Naropa University President Thomas B. Coburn stated, "Both of these special collection preservation initiatives reflect Naropa University's unique contributions to modern culture and support its aspiration to nurture the creative arts and promote the study of world wisdom traditions for greater understanding of ourselves and of how we engage with our world. They are a cornerstone in our becoming a premier center for facilitating broad public access to and scholarly research on some of the most profound trends affecting our lives and the communities in which we live."
The "Save America's Treasures" federal grant to Naropa University is one of 63 projects in 29 states and the District of Columbia to be awarded and the only such grant awarded in Colorado. The grant will be used in support of Naropa University's preservation of its unique collection of audio recordings of American literary figures. One of the leading collections of its kind in the United States, this archive represents 30 years of American literature and cultural criticism that is renewed and revitalized each year by the poets and writers who participate in Naropa University's Summer Writing Program.
Naropa University is working with nationally recognized experts in digital audio preservation and access and library cataloging to provide an index of the archive's holdings to thousands of libraries throughout the United States. The ultimate goal is to provide public access to thousands of hours of performances, lectures and seminars via the web. The university also plans to generate curriculum packets for public school teachers in collaboration with Teachers and Writers, a New York-based organization that places writers in the public schools.

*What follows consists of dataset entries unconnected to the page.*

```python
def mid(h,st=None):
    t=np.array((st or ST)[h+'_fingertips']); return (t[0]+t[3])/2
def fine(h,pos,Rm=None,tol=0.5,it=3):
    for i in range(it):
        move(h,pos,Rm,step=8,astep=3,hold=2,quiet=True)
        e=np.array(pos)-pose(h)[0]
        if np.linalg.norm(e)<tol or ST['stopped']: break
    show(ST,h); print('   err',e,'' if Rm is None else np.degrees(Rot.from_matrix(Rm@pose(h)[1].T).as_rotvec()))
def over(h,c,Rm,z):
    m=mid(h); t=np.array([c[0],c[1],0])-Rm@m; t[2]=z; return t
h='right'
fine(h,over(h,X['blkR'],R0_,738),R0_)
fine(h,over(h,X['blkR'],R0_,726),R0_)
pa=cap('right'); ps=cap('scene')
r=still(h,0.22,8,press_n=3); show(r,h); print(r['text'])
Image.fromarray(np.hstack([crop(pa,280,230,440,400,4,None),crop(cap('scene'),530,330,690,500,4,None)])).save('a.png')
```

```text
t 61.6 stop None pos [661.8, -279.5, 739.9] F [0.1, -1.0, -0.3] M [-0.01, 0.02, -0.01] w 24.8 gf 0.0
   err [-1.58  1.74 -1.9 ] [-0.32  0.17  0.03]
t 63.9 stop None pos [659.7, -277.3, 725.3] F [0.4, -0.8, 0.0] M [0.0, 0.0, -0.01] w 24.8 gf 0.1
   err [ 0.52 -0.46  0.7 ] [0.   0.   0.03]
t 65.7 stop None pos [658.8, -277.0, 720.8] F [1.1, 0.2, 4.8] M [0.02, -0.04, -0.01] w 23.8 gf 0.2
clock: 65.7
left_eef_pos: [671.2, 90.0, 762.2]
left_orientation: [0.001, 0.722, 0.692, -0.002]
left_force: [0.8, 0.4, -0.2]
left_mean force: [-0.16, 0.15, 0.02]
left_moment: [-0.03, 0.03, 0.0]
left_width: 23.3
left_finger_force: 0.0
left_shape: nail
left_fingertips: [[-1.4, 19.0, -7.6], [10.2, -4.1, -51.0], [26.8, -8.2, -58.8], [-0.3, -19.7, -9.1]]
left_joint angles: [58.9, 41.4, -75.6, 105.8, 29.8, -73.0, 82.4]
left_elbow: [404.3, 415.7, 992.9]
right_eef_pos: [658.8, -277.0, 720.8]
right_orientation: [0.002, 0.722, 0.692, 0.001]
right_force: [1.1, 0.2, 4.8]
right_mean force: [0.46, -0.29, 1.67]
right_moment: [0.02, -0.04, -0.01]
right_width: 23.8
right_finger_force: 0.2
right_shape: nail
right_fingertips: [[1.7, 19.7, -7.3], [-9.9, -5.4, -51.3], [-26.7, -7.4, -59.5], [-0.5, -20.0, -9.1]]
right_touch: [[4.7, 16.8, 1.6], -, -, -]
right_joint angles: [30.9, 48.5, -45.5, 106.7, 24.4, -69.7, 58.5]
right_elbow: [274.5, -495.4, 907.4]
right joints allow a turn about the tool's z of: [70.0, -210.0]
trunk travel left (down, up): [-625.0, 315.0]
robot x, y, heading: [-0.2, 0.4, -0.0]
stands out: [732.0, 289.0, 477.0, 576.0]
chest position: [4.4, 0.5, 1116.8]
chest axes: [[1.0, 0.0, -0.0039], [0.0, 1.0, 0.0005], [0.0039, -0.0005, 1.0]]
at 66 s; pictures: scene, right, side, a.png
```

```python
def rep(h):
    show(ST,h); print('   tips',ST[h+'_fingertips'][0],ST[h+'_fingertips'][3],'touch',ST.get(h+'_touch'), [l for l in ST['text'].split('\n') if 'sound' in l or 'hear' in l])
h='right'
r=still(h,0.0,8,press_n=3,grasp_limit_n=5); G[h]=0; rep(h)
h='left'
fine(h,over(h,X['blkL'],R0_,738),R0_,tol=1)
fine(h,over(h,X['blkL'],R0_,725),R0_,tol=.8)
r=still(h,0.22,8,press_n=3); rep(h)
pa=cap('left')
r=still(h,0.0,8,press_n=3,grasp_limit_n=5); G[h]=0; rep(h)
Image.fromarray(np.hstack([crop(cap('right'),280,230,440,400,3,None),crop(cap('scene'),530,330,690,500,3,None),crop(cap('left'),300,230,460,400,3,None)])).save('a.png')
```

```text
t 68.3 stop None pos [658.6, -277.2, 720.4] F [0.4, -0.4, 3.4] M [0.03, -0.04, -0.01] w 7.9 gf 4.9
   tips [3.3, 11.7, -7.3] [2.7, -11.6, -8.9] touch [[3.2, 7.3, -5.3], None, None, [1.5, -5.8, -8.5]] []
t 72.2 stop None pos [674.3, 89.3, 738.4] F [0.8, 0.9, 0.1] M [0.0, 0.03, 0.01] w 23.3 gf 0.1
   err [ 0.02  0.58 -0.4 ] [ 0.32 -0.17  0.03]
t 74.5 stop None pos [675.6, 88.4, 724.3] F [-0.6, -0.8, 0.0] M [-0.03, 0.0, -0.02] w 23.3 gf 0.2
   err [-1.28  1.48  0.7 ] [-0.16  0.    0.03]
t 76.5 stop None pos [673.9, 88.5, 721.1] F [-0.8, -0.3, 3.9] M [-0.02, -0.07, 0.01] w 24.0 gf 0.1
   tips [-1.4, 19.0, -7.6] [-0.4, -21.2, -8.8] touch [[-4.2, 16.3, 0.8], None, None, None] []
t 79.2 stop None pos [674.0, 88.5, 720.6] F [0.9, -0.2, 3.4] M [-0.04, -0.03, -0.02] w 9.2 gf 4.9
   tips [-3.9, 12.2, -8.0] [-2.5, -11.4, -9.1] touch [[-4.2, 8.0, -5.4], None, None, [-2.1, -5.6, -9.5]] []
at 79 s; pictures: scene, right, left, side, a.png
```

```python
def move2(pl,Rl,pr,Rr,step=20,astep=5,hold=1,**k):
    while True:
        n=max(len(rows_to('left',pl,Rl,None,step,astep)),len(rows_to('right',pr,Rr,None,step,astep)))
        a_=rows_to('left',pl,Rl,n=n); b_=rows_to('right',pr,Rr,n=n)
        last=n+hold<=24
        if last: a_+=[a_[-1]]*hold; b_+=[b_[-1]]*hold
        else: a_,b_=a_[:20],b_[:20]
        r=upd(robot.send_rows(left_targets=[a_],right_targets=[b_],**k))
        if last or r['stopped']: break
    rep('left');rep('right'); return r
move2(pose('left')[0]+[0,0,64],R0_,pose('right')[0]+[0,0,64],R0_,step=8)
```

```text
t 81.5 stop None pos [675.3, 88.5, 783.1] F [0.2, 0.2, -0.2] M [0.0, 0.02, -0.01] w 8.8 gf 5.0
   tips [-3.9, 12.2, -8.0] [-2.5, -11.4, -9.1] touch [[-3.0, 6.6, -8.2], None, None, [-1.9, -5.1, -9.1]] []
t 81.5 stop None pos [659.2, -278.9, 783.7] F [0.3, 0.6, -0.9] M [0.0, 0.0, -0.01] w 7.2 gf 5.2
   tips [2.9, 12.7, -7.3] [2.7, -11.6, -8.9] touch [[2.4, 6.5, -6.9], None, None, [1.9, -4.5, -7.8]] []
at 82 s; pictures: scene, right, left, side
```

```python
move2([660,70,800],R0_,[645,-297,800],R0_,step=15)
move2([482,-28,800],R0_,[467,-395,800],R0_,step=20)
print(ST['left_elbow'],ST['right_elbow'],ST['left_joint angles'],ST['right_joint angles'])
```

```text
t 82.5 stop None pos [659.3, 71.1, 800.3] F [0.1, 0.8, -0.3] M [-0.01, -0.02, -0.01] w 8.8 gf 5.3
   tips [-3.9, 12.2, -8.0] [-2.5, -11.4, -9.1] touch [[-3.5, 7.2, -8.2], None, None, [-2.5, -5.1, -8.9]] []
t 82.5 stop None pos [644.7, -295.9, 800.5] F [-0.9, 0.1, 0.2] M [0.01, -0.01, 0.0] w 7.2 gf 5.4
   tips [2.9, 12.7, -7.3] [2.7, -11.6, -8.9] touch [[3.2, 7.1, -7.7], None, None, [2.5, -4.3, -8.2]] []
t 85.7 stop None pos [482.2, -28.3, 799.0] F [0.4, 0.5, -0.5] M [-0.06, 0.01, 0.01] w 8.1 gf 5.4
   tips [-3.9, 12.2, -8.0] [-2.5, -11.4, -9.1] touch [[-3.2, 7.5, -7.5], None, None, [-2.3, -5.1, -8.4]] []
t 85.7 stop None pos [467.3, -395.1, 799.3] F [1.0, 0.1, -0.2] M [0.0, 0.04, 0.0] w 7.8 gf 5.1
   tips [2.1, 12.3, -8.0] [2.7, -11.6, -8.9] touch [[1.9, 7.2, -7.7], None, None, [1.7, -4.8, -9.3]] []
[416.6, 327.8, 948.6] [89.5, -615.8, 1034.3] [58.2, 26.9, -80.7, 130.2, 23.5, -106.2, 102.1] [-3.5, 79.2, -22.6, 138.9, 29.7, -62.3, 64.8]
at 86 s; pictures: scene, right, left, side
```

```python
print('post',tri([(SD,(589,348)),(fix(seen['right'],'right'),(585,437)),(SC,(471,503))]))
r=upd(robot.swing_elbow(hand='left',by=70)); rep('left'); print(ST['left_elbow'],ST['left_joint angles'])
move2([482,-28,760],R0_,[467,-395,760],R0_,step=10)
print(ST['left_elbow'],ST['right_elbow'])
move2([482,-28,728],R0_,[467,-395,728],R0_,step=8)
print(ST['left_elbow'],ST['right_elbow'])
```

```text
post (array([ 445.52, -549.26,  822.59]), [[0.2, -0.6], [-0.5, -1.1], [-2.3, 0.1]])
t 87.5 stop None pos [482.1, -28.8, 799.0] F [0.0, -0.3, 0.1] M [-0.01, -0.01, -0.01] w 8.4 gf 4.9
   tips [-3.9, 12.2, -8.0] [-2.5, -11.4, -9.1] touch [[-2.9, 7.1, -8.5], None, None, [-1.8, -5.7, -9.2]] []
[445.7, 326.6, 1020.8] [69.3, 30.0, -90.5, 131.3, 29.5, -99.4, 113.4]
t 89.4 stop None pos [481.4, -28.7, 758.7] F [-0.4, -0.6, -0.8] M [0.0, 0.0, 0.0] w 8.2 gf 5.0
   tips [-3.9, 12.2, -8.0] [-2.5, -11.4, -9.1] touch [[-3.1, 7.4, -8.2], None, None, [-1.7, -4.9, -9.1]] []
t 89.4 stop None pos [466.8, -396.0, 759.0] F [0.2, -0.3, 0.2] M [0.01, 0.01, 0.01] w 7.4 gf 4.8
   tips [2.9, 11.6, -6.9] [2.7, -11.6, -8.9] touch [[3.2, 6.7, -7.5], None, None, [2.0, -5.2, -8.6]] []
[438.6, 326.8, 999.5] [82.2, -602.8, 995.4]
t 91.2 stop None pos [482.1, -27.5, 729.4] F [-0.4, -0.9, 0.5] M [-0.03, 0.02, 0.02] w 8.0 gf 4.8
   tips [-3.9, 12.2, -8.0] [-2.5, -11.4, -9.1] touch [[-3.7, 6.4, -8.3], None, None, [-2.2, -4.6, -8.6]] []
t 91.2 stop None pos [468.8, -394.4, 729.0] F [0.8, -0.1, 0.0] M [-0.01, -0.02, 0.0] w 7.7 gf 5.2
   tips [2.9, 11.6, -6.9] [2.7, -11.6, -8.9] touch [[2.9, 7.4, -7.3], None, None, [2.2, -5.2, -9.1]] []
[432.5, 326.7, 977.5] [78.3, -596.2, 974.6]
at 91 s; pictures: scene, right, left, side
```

With the "Save America's Treasures" federal award, grant funds given for preservation and public dissemination of this unique collection total $340,000. Other grants have been received from the National Endowment for the Humanities, the National Endowment for the Arts and the National Academy of Recording Arts and Sciences. The collection includes the Beat writers Allen Ginsberg, Gregory Corso, William S. Burroughs, Philip Whalen, Michael McClure, Gary Snyder and Diane diPrima; the San Francisco Renaissance writers Robert Duncan and Robin Blaser; the Black Mountain School writers Robert Creeley and Ed Dorn; the Black Arts Movement writers Amiri Baraka and Lorenzo Thomas; the New York School poets John Ashberry, Kenward Elmslie, Barbara Guest, Kenneth Koch, Bill Berkson, Ted Berrigan, Anne Waldman and Bernadette Mayer; the L=A=N=G=U=A=G=E poets Charles Bernstein and Lyn Hejinian; and more than two generations of their poetic descendants. These groups transformed American literature in the post-World War II period and had an impact on U.S. society arguably unequaled by any arts movement of the past.
Naropa University's partnership with Yesod Foundation is a milestone in its goal of preserving and disseminating the works of spiritual leaders having a profound influence on American life and religious traditions. Yesod Foundation's mission is to bring the deep wisdom of the Jewish tradition to contemporary culture and to advance a viable and vibrant Jewish spirituality. Integral to this mission is the Rabbi Schachter-Shalomi archive project to preserve and make publicly available more than 50 years of Rabbi Schachter-Shalomi's teachings on the restoration and renewal of the deepest levels of Jewish and world spirituality and mediation.
Rabbi Schachter-Shalomi, a professor of religious studies at Naropa University who has also been on the faculty of Temple and other universities, has been a major presence in 20th century religion. Drawing on his deep roots in spiritual mysticism and Jewish practice, as well as a vast wisdom that branches out to cover most of the world's religious traditions and modern ideas such as multiculturalism, feminism and ecology, Rabbi Schachter-Shalomi has dedicated himself to creating a spiritual framework, in the aftermath of the Holocaust, that honors the integrity of Jewish tradition, while infusing it with new life, through renewing and broadening the accessibility of the mystical dimensions of Judaism.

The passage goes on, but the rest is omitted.